The lithium hydroxide solution obtained by the electrolysis step 70 is first passed into an incubator 72 where, as is clearly shown in fig. 1, the lithium hydroxide may be either (1) evaporated and crystallized to form lithium hydroxide monohydrate crystals, or (2) sent to a carbonization step for conversion to lithium carbonate.

In a first of the above options, the lithium hydroxide in solution is crystallized in a vacuum crystallization evaporator 80 (Oslo type), for example, operating at about 80 ℃ and a pressure of about 45kpa (a). The residence time was about 60 minutes in order to obtain a crude crystalline product. The generated water vapor is recompressed, mixed with make-up steam and used as a heat carrier for the crystallizer 80.

The lithium hydroxide crystals were washed with cold water (not shown) to obtain a washing efficiency of 99%. As indicated above, the resulting washThe wash liquor is returned to the leach circuit 22 by recirculation. The solids from the centrifuge are fed to an indirect firing kiln or dryer 82 operating at about 120 ℃ to dry the crystals. The obtained crystal product is battery-grade LiOH.H₂O, which is pneumatically conveyed to the product bin 84 and cooled to 50 ℃ within the shell screw conveyor 86 as it is finally conveyed to a bagging station (not shown).

In a second of the above options, lithium carbonate is generated by carbonizing a lithium hydroxide solution by passing compressed carbon dioxide gas 88 into the lithium hydroxide solution in a carbonization vessel 90 to precipitate lithium carbonate. The resulting slurry is fed through a filter 94 to a washer/centrifuge 92, after which the wash liquor and any residual lithium hydroxide solution or mother liquor is recycled to the electrolysis step 70. The wet lithium carbonate crystals are fed to a dryer 96 where the crystals are dried with hot air. The hot air is heated with air at an intermediate pressure. After drying, the battery grade lithium carbonate is micronized to the particle size desired by the consumer before being transferred to a storage bin and subsequently packaged (not shown).

In the whole process, make-up water formed by condensation is used as water for heat treatment, water for cold treatment and cooling water. Since the process does not return condensate, there is an overall positive water balance and process water of about 1/10 is exchanged to a sewage system (not shown).

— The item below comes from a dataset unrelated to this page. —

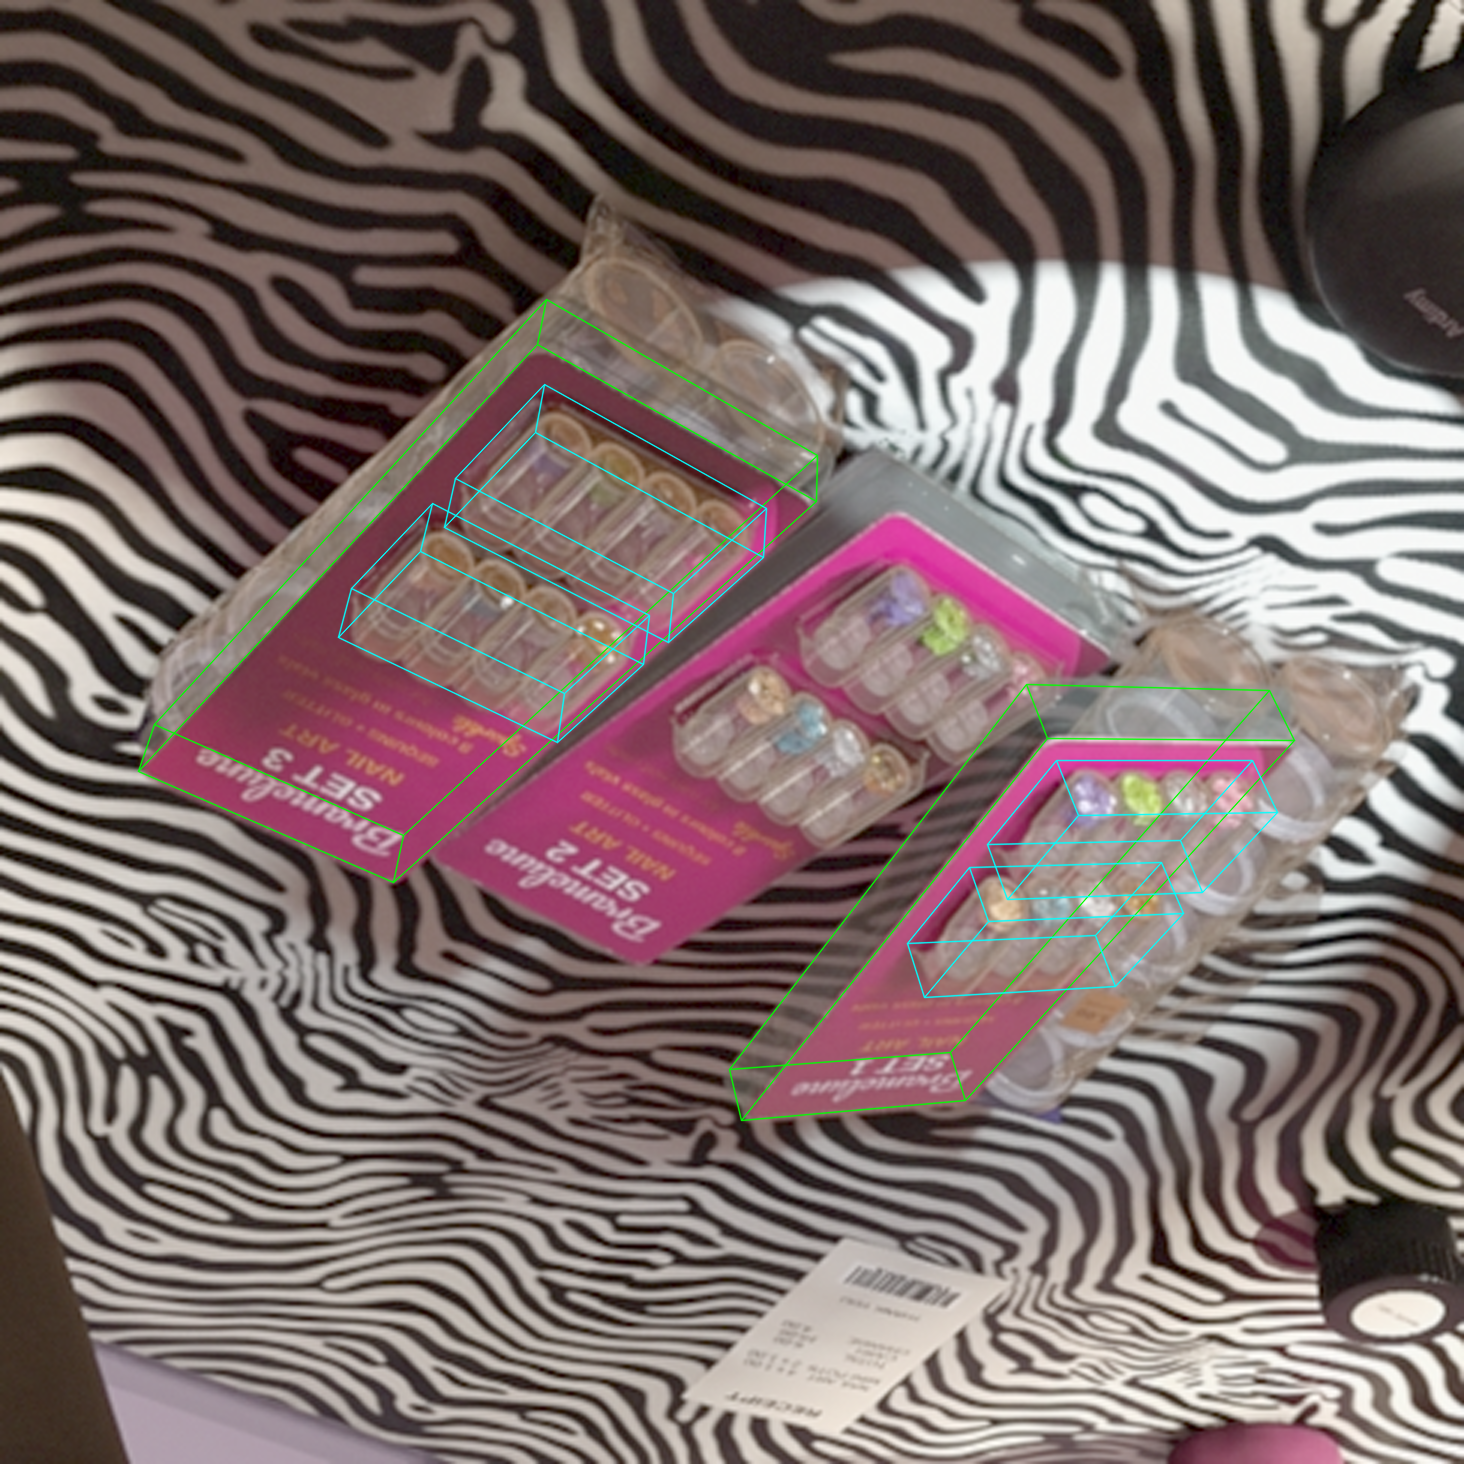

It is contemplated that tantalum and aluminum may also be decomposed using the process of the present invention. The filter residue from the thickening step may be exchanged to a tantalum recovery process (not shown). The effluent from the lithium recovery process may be fed to a belt filter to remove moisture, which is returned to the tantalum recovery process. Filtration without washing and with 19m²The filtration zone of (1). The filter residue from the belt filter is dried in a direct kiln. The dried aluminium silicate is cooled to 50 ℃ in a shell screw conveyor and then transferred pneumatically to a storage bin, and then dispensed.

According to another embodiment of the invention, the lithium-containing material is provided in the form of a lithium-containing brine. The brine does not need to be subjected to the calcination, cooling, grinding and leaching steps described in the previous example of the invention, while the remaining steps of the process are essentially the same as described in the previous example.

In summary, the present invention provides a process for obtaining high purity or cell grade lithium hydroxide and lithium carbonate products from alpha-spodumene ore or concentrate, or from lithium-containing brines, while also producing a hydrochloric acid gas product.

Modifications and substitutions that may be readily apparent to those skilled in the art are intended to be included within the scope of the present invention. For example, the leaching circuit 22 may comprise only one leaching stage/process without departing from the scope of the invention.